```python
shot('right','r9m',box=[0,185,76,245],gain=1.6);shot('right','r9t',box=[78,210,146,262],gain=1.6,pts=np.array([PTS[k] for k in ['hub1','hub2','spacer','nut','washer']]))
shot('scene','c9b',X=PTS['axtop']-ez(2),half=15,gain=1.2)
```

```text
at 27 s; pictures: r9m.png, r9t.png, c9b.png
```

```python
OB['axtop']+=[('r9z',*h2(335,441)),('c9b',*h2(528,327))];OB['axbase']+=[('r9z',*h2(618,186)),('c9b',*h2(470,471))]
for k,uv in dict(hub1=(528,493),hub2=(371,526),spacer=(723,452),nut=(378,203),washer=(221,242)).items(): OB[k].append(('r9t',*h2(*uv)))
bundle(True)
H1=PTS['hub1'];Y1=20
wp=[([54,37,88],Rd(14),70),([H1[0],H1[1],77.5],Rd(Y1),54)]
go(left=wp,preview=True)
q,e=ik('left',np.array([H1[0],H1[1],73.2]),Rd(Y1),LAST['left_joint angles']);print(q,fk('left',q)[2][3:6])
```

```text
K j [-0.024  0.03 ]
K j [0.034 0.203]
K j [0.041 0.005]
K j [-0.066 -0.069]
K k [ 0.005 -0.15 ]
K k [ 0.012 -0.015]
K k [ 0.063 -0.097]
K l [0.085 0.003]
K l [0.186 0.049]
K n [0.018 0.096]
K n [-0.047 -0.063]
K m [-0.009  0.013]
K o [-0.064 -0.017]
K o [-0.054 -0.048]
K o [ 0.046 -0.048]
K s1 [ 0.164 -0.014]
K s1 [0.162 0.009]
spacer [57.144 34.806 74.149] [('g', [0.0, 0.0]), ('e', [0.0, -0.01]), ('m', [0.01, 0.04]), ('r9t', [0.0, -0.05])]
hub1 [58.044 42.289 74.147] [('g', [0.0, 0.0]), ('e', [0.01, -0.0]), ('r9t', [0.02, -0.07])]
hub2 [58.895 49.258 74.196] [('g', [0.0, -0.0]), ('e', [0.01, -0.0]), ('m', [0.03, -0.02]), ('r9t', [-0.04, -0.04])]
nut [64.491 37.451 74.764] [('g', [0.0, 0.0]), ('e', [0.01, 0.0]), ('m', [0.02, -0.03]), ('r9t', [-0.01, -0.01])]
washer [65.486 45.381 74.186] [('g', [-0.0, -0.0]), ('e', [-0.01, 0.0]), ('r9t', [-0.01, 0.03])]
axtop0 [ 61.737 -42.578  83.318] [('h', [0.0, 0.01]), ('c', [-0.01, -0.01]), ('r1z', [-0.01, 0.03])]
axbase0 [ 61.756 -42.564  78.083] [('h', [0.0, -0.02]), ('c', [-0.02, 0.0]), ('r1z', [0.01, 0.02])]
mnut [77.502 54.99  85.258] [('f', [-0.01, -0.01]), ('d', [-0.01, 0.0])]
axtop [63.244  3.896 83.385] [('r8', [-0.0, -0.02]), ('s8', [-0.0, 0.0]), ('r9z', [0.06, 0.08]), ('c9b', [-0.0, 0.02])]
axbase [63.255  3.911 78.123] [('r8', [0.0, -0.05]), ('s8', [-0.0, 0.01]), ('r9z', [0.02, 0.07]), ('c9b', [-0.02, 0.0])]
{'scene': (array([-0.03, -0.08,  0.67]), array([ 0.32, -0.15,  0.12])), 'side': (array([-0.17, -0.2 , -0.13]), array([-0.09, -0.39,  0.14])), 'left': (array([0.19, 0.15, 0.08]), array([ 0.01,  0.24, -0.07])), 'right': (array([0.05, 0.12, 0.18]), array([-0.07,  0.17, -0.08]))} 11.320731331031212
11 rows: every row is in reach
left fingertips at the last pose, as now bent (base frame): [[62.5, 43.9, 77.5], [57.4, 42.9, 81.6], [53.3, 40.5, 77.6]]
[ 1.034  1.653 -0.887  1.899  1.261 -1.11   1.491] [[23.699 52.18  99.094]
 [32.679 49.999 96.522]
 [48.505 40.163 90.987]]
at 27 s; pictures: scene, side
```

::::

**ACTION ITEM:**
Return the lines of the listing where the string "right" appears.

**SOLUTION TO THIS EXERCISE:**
shot('right','r9m',box=[0,185,76,245],gain=1.6);shot('right','r9t',box=[78,210,146,262],gain=1.6,pts=np.array([PTS[k] for k in ['hub1','hub2','spacer','nut','washer']]))
{'scene': (array([-0.03, -0.08,  0.67]), array([ 0.32, -0.15,  0.12])), 'side': (array([-0.17, -0.2 , -0.13]), array([-0.09, -0.39,  0.14])), 'left': (array([0.19, 0.15, 0.08]), array([ 0.01,  0.24, -0.07])), 'right': (array([0.05, 0.12, 0.18]), array([-0.07,  0.17, -0.08]))} 11.320731331031212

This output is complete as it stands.